Мы создали 4 модели:

  1. svm.SVC с линейным ядром и значением C, равным 1.0
  2. svm.LinearSVC (который использует liblinear) с тем же значением C
  3. svm.SVC с ядром rbf
  4. svm.SVC с ядром = «поли», степенью = 3, гаммой = «авто» и значением по умолчанию C

Сделать сетку

Затем мы определим функцию для создания сетки для построения наших 4 моделей.

def make_meshgrid(x, y, h=.02):
    x_min, x_max = x.min() - 1, x.max() + 1
    y_min, y_max = y.min() - 1, y.max() + 1
    xx, yy = np.meshgrid(np.arange(x_min, x_max, h),
                         np.arange(y_min, y_max, h))
    return xx, yy

Построение контуров

Эта функция будет вызываться для построения границ решения для классификаторов.

def plot_contours(ax, clf, xx, yy, **params):
    Z = clf.predict(np.c_[xx.ravel(), yy.ravel()])
    Z = Z.reshape(xx.shape)
    out = ax.contourf(xx, yy, Z, **params)
    return out

Сюжет

Затем мы определим заголовки каждого графика и настроим сетку 2x2 для построения графиков наших 4 классификаторов.

Затем мы по очереди подгоним модель к набору данных Iris и построим график результатов:

# title for the plots
titles = ('SVC with linear kernel',
          'LinearSVC (linear kernel)',
          'SVC with RBF kernel',
          'SVC with polynomial (degree 3) kernel')
# Set-up 2x2 grid for plotting.
fig, sub = plt.subplots(2, 2)
plt.subplots_adjust(wspace=0.4, hspace=0.4)
X0, X1 = X[:, 0], X[:, 1]
xx, yy = make_meshgrid(X0, X1)
for clf, title, ax in zip(models, titles, sub.flatten()):
    plot_contours(ax, clf, xx, yy,
                  cmap=plt.cm.coolwarm, alpha=0.8)
    ax.scatter(X0, X1, c=y, cmap=plt.cm.coolwarm, s=20, edgecolors='k')
    ax.set_xlim(xx.min(), xx.max())
    ax.set_ylim(yy.min(), yy.max())
    ax.set_xlabel('Sepal length')
    ax.set_ylabel('Sepal width')
    ax.set_xticks(())
    ax.set_yticks(())
    ax.set_title(title)
plt.show()

Далее следует сюжет:

Длина чашелистиков отложена по оси x, а ширина чашелистиков отложена по оси y.

Вывод

В этой статье мы реализовали алгоритм svm.SVC для набора данных Iris с использованием ряда комбинаций ядер.
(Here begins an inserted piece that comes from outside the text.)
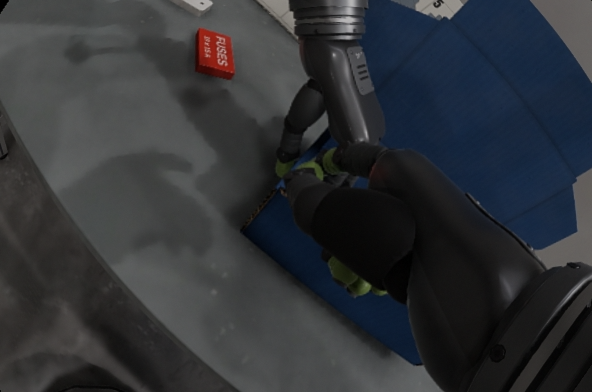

Как видно, алгоритм SVC с линейным ядром разделяет границу линейным образом.

LinearSVC также соответствует линейному расположению данных, однако отличается от предыдущего формой.

Ядро rbf (радиальная базисная функция) не является линейным, оно соответствует данным нелинейным способом и является хорошим инструментом для задач нелинейной классификации.

SVC с полиномиальной степенью 3 является сложной моделью и может использоваться в сложных задачах машинного обучения. Когда возникает линейная проблема, лучше всего использовать svm.SVC с ядром = ‘linear’!